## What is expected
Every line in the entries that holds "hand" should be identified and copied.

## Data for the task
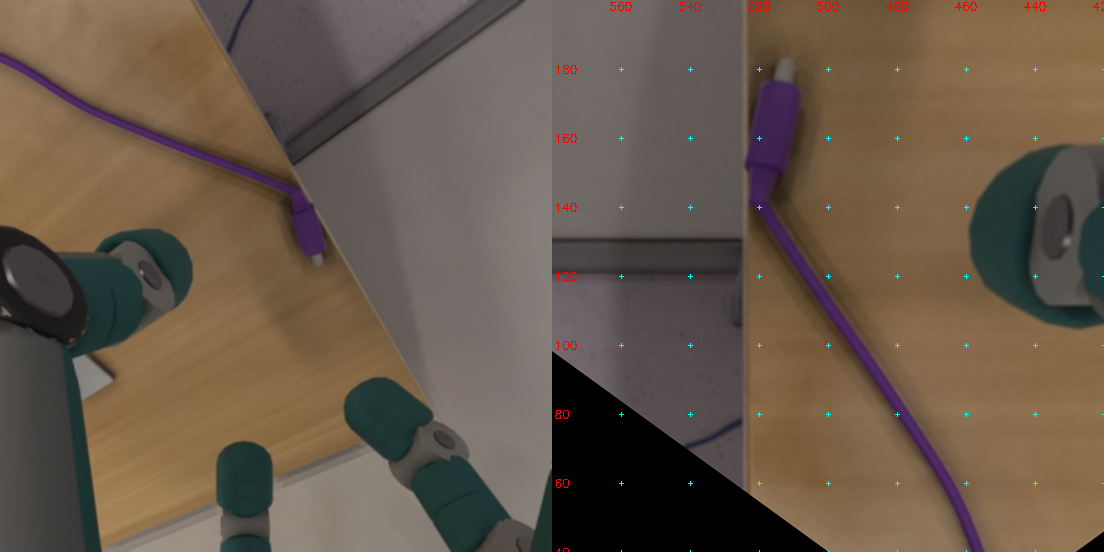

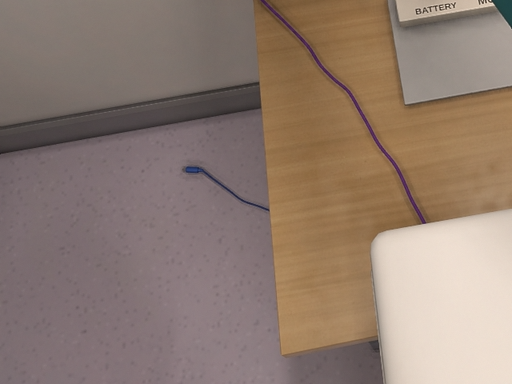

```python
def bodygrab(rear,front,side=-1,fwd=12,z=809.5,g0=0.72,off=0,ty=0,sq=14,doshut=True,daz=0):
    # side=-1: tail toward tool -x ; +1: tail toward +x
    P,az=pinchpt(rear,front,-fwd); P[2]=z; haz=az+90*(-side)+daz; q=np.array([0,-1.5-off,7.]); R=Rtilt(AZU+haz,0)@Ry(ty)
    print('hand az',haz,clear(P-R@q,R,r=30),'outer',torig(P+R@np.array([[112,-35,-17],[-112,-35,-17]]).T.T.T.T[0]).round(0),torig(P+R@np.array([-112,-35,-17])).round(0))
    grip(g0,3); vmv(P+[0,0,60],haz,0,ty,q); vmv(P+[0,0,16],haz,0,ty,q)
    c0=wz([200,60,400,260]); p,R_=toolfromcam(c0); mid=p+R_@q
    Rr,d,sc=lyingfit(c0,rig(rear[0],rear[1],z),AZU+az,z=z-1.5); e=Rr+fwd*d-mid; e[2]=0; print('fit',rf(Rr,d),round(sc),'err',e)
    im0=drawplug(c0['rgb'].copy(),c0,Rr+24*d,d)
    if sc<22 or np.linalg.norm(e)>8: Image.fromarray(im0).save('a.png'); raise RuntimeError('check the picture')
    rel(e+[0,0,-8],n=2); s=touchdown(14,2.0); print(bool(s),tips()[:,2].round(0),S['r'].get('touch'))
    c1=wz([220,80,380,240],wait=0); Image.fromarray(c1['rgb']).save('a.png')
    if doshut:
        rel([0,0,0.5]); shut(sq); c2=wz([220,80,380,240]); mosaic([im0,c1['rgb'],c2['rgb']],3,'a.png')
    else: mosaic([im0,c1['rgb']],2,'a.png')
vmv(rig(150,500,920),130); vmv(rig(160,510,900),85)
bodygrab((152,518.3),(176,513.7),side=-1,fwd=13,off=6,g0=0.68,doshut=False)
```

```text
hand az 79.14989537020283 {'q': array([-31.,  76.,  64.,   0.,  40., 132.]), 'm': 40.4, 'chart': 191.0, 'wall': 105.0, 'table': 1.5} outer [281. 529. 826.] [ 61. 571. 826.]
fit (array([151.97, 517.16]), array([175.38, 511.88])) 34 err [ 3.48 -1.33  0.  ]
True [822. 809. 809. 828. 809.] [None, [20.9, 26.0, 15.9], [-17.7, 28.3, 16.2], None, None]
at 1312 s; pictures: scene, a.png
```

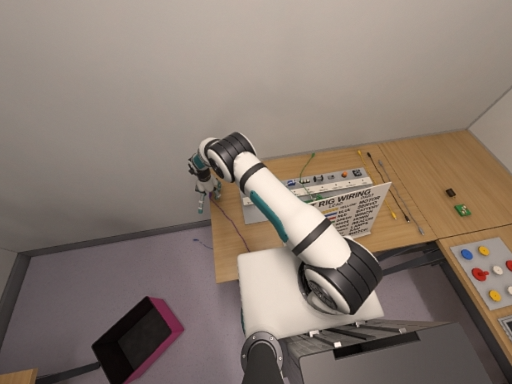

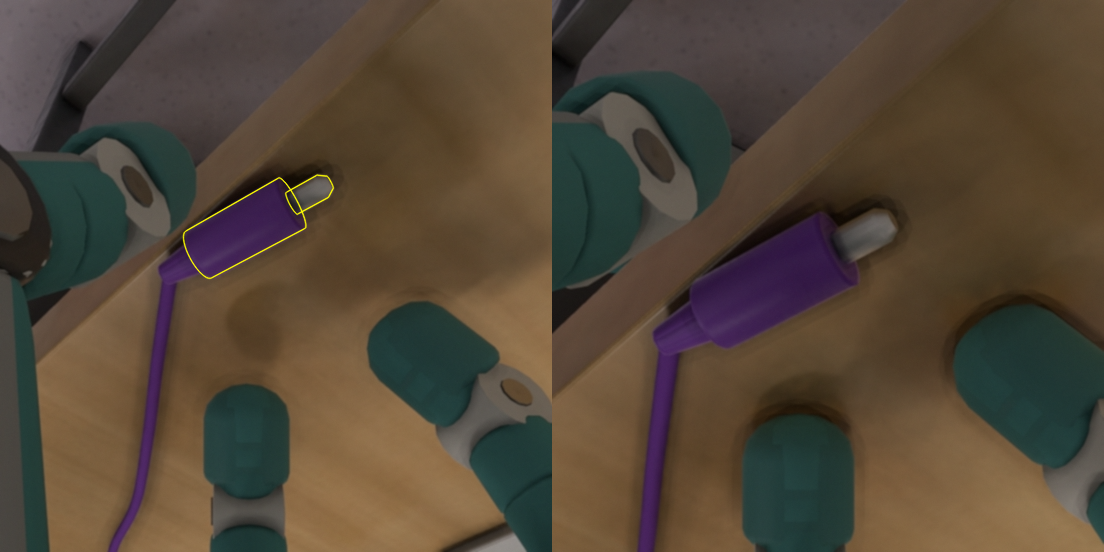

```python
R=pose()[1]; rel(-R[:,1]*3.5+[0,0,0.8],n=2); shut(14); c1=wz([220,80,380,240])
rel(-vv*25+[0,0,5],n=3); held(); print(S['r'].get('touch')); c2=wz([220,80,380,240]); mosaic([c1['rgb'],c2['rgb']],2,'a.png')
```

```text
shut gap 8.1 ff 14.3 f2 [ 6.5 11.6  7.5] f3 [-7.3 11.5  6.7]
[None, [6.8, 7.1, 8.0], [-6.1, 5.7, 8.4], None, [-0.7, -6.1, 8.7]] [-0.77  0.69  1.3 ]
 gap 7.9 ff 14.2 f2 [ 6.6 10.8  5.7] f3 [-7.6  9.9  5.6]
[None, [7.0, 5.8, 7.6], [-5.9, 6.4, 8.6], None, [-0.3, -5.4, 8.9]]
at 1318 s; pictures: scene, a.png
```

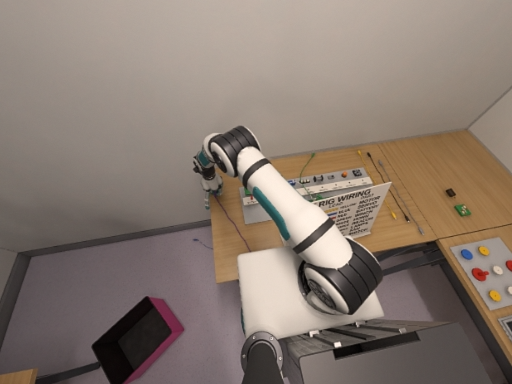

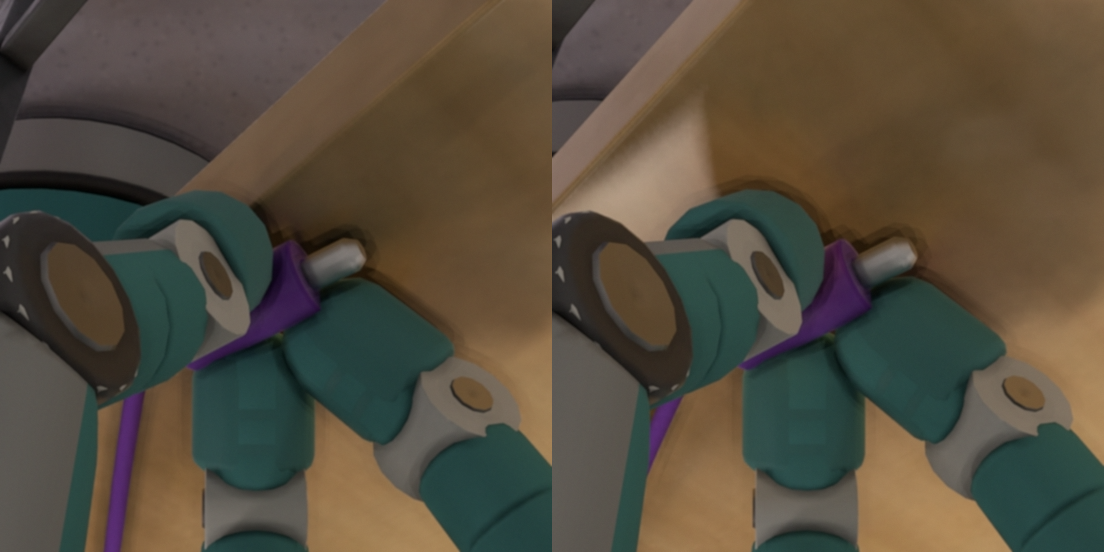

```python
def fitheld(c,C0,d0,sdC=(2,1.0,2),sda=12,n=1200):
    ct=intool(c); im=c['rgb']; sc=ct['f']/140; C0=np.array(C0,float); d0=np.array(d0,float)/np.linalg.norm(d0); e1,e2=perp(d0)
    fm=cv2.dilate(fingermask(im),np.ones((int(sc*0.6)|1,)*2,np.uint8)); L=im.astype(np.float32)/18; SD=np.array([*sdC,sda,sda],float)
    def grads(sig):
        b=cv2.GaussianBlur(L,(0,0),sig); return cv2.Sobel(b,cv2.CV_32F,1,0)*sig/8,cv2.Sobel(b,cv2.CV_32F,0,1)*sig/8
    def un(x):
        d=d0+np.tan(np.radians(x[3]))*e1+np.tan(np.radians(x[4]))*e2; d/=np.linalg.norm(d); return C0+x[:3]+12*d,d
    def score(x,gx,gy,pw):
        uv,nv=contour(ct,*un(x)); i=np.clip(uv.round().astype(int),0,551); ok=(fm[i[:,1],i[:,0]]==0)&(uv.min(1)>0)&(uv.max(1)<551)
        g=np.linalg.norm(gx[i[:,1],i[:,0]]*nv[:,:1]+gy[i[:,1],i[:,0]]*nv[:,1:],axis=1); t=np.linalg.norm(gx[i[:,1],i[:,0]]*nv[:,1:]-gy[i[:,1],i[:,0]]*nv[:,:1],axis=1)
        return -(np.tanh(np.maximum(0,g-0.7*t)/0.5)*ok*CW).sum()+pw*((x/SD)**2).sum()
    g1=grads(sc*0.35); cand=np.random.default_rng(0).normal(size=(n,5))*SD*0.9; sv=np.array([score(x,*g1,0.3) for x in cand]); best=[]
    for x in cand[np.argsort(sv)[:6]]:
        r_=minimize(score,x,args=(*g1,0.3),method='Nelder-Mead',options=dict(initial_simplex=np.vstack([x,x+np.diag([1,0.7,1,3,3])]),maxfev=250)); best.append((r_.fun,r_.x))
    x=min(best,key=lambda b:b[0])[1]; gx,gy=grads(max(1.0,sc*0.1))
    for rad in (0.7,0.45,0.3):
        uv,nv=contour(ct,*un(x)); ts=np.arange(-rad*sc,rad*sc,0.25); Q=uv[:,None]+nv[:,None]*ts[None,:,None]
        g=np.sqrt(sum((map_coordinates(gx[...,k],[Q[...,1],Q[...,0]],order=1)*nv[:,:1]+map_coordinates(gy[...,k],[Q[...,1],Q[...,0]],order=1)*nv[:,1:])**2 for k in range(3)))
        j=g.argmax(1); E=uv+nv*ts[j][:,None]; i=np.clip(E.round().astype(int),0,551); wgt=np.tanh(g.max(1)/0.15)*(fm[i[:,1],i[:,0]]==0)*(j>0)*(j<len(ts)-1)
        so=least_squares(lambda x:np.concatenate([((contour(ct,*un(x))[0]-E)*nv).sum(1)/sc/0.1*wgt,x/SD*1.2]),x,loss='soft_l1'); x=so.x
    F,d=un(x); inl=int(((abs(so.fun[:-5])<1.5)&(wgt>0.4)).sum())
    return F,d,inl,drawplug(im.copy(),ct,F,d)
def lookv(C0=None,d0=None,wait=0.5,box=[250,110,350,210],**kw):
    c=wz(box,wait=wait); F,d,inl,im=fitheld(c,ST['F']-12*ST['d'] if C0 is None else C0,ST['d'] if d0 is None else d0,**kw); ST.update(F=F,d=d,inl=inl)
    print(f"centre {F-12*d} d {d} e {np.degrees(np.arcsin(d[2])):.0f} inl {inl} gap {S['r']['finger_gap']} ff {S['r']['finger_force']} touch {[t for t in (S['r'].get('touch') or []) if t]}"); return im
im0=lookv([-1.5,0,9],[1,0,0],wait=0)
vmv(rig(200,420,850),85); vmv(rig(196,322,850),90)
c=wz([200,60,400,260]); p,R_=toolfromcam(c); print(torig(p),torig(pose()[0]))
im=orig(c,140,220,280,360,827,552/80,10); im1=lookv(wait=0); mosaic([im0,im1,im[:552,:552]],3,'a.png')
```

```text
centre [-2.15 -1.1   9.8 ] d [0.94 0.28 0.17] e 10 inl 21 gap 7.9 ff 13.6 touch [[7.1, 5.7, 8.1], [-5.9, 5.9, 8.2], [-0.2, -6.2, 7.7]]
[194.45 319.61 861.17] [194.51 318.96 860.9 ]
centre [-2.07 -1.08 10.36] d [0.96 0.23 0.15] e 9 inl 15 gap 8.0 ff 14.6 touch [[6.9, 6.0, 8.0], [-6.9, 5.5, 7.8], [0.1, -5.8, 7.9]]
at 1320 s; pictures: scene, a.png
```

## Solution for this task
    print('hand az',haz,clear(P-R@q,R,r=30),'outer',torig(P+R@np.array([[112,-35,-17],[-112,-35,-17]]).T.T.T.T[0]).round(0),torig(P+R@np.array([-112,-35,-17])).round(0))
hand az 79.14989537020283 {'q': array([-31.,  76.,  64.,   0.,  40., 132.]), 'm': 40.4, 'chart': 191.0, 'wall': 105.0, 'table': 1.5} outer [281. 529. 826.] [ 61. 571. 826.]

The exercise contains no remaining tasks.